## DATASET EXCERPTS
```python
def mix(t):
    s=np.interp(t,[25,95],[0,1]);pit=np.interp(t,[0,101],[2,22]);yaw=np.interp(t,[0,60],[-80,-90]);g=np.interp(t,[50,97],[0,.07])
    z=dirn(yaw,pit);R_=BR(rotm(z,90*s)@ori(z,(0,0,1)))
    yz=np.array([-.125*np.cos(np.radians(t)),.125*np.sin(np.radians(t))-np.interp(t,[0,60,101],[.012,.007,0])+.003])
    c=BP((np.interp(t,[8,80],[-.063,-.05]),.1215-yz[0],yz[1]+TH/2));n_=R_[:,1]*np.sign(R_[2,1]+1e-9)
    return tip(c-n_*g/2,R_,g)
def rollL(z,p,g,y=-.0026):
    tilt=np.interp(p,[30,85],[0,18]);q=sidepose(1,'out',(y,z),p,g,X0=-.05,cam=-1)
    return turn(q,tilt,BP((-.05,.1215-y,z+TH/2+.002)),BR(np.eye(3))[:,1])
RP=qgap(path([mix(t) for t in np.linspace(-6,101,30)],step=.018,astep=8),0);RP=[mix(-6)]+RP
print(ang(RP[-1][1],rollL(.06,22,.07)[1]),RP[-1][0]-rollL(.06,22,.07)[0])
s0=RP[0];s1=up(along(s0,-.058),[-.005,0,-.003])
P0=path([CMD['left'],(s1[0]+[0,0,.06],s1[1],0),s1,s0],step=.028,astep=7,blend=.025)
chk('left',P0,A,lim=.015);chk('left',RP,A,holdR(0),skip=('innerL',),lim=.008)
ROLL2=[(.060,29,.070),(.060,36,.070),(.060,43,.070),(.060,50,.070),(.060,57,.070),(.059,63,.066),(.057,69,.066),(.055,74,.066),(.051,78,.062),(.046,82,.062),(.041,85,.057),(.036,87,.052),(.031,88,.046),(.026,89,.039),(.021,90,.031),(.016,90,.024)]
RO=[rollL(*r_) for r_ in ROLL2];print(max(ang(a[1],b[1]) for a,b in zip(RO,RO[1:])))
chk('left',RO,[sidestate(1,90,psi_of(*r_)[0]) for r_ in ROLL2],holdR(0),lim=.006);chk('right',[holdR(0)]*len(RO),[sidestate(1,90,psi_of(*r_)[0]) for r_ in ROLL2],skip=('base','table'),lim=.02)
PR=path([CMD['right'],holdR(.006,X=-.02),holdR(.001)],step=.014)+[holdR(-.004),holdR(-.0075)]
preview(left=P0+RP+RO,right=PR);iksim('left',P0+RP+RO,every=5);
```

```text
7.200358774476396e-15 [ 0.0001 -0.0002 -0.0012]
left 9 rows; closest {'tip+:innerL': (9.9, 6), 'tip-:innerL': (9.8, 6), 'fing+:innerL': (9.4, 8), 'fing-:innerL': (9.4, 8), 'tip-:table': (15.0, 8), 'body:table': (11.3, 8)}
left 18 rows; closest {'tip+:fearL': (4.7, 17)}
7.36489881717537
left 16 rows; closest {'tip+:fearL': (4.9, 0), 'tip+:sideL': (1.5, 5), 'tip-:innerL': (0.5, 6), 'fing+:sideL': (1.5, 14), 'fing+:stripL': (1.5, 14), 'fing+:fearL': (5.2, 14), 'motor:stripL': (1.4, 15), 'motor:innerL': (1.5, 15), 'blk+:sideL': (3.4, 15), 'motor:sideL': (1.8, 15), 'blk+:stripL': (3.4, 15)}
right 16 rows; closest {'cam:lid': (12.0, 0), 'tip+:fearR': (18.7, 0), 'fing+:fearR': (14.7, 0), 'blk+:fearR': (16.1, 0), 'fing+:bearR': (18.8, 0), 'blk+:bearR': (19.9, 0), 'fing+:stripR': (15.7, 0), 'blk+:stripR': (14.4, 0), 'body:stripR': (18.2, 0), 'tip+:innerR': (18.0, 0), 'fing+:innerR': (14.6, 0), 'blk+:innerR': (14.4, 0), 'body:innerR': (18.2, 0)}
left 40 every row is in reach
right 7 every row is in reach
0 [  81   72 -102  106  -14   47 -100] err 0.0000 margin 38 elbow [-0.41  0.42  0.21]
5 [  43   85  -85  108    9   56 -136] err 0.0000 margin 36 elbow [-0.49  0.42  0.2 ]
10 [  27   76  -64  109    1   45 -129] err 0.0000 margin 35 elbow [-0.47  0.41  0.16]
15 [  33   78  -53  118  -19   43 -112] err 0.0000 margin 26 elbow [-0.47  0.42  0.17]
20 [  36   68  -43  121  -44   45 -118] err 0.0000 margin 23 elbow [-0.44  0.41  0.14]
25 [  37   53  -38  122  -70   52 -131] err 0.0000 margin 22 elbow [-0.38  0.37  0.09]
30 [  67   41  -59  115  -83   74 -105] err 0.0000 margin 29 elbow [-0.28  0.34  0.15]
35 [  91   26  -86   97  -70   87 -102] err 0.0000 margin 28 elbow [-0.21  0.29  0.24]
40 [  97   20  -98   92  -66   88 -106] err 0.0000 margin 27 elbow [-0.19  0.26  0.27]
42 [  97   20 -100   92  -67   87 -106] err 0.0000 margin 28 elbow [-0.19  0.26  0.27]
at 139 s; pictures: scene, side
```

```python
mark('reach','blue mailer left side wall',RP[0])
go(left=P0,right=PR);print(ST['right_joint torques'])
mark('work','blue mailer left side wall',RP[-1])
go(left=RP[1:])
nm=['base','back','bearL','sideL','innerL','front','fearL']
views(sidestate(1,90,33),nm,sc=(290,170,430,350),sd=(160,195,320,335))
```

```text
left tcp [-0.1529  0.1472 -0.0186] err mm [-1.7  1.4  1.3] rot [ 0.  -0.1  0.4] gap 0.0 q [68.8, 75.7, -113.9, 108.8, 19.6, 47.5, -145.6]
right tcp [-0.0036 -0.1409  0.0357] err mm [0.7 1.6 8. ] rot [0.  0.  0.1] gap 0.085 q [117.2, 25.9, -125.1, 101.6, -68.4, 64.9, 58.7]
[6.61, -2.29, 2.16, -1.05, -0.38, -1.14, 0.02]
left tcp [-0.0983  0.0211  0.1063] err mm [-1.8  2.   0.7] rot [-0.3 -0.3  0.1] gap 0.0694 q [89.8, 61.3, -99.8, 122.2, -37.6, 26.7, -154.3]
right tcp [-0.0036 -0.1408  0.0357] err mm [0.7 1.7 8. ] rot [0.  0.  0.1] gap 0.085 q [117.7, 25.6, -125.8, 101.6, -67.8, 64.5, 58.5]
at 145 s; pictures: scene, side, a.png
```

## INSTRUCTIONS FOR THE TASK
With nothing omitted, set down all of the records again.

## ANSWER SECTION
```python
def mix(t):
    s=np.interp(t,[25,95],[0,1]);pit=np.interp(t,[0,101],[2,22]);yaw=np.interp(t,[0,60],[-80,-90]);g=np.interp(t,[50,97],[0,.07])
    z=dirn(yaw,pit);R_=BR(rotm(z,90*s)@ori(z,(0,0,1)))
    yz=np.array([-.125*np.cos(np.radians(t)),.125*np.sin(np.radians(t))-np.interp(t,[0,60,101],[.012,.007,0])+.003])
    c=BP((np.interp(t,[8,80],[-.063,-.05]),.1215-yz[0],yz[1]+TH/2));n_=R_[:,1]*np.sign(R_[2,1]+1e-9)
    return tip(c-n_*g/2,R_,g)
def rollL(z,p,g,y=-.0026):
    tilt=np.interp(p,[30,85],[0,18]);q=sidepose(1,'out',(y,z),p,g,X0=-.05,cam=-1)
    return turn(q,tilt,BP((-.05,.1215-y,z+TH/2+.002)),BR(np.eye(3))[:,1])
RP=qgap(path([mix(t) for t in np.linspace(-6,101,30)],step=.018,astep=8),0);RP=[mix(-6)]+RP
print(ang(RP[-1][1],rollL(.06,22,.07)[1]),RP[-1][0]-rollL(.06,22,.07)[0])
s0=RP[0];s1=up(along(s0,-.058),[-.005,0,-.003])
P0=path([CMD['left'],(s1[0]+[0,0,.06],s1[1],0),s1,s0],step=.028,astep=7,blend=.025)
chk('left',P0,A,lim=.015);chk('left',RP,A,holdR(0),skip=('innerL',),lim=.008)
ROLL2=[(.060,29,.070),(.060,36,.070),(.060,43,.070),(.060,50,.070),(.060,57,.070),(.059,63,.066),(.057,69,.066),(.055,74,.066),(.051,78,.062),(.046,82,.062),(.041,85,.057),(.036,87,.052),(.031,88,.046),(.026,89,.039),(.021,90,.031),(.016,90,.024)]
RO=[rollL(*r_) for r_ in ROLL2];print(max(ang(a[1],b[1]) for a,b in zip(RO,RO[1:])))
chk('left',RO,[sidestate(1,90,psi_of(*r_)[0]) for r_ in ROLL2],holdR(0),lim=.006);chk('right',[holdR(0)]*len(RO),[sidestate(1,90,psi_of(*r_)[0]) for r_ in ROLL2],skip=('base','table'),lim=.02)
PR=path([CMD['right'],holdR(.006,X=-.02),holdR(.001)],step=.014)+[holdR(-.004),holdR(-.0075)]
preview(left=P0+RP+RO,right=PR);iksim('left',P0+RP+RO,every=5);
```

```text
7.200358774476396e-15 [ 0.0001 -0.0002 -0.0012]
left 9 rows; closest {'tip+:innerL': (9.9, 6), 'tip-:innerL': (9.8, 6), 'fing+:innerL': (9.4, 8), 'fing-:innerL': (9.4, 8), 'tip-:table': (15.0, 8), 'body:table': (11.3, 8)}
left 18 rows; closest {'tip+:fearL': (4.7, 17)}
7.36489881717537
left 16 rows; closest {'tip+:fearL': (4.9, 0), 'tip+:sideL': (1.5, 5), 'tip-:innerL': (0.5, 6), 'fing+:sideL': (1.5, 14), 'fing+:stripL': (1.5, 14), 'fing+:fearL': (5.2, 14), 'motor:stripL': (1.4, 15), 'motor:innerL': (1.5, 15), 'blk+:sideL': (3.4, 15), 'motor:sideL': (1.8, 15), 'blk+:stripL': (3.4, 15)}
right 16 rows; closest {'cam:lid': (12.0, 0), 'tip+:fearR': (18.7, 0), 'fing+:fearR': (14.7, 0), 'blk+:fearR': (16.1, 0), 'fing+:bearR': (18.8, 0), 'blk+:bearR': (19.9, 0), 'fing+:stripR': (15.7, 0), 'blk+:stripR': (14.4, 0), 'body:stripR': (18.2, 0), 'tip+:innerR': (18.0, 0), 'fing+:innerR': (14.6, 0), 'blk+:innerR': (14.4, 0), 'body:innerR': (18.2, 0)}
left 40 every row is in reach
right 7 every row is in reach
0 [  81   72 -102  106  -14   47 -100] err 0.0000 margin 38 elbow [-0.41  0.42  0.21]
5 [  43   85  -85  108    9   56 -136] err 0.0000 margin 36 elbow [-0.49  0.42  0.2 ]
10 [  27   76  -64  109    1   45 -129] err 0.0000 margin 35 elbow [-0.47  0.41  0.16]
15 [  33   78  -53  118  -19   43 -112] err 0.0000 margin 26 elbow [-0.47  0.42  0.17]
20 [  36   68  -43  121  -44   45 -118] err 0.0000 margin 23 elbow [-0.44  0.41  0.14]
25 [  37   53  -38  122  -70   52 -131] err 0.0000 margin 22 elbow [-0.38  0.37  0.09]
30 [  67   41  -59  115  -83   74 -105] err 0.0000 margin 29 elbow [-0.28  0.34  0.15]
35 [  91   26  -86   97  -70   87 -102] err 0.0000 margin 28 elbow [-0.21  0.29  0.24]
40 [  97   20  -98   92  -66   88 -106] err 0.0000 margin 27 elbow [-0.19  0.26  0.27]
42 [  97   20 -100   92  -67   87 -106] err 0.0000 margin 28 elbow [-0.19  0.26  0.27]
at 139 s; pictures: scene, side
```

```python
mark('reach','blue mailer left side wall',RP[0])
go(left=P0,right=PR);print(ST['right_joint torques'])
mark('work','blue mailer left side wall',RP[-1])
go(left=RP[1:])
nm=['base','back','bearL','sideL','innerL','front','fearL']
views(sidestate(1,90,33),nm,sc=(290,170,430,350),sd=(160,195,320,335))
```

```text
left tcp [-0.1529  0.1472 -0.0186] err mm [-1.7  1.4  1.3] rot [ 0.  -0.1  0.4] gap 0.0 q [68.8, 75.7, -113.9, 108.8, 19.6, 47.5, -145.6]
right tcp [-0.0036 -0.1409  0.0357] err mm [0.7 1.6 8. ] rot [0.  0.  0.1] gap 0.085 q [117.2, 25.9, -125.1, 101.6, -68.4, 64.9, 58.7]
[6.61, -2.29, 2.16, -1.05, -0.38, -1.14, 0.02]
left tcp [-0.0983  0.0211  0.1063] err mm [-1.8  2.   0.7] rot [-0.3 -0.3  0.1] gap 0.0694 q [89.8, 61.3, -99.8, 122.2, -37.6, 26.7, -154.3]
right tcp [-0.0036 -0.1408  0.0357] err mm [0.7 1.7 8. ] rot [0.  0.  0.1] gap 0.085 q [117.7, 25.6, -125.8, 101.6, -67.8, 64.5, 58.5]
at 145 s; pictures: scene, side, a.png
```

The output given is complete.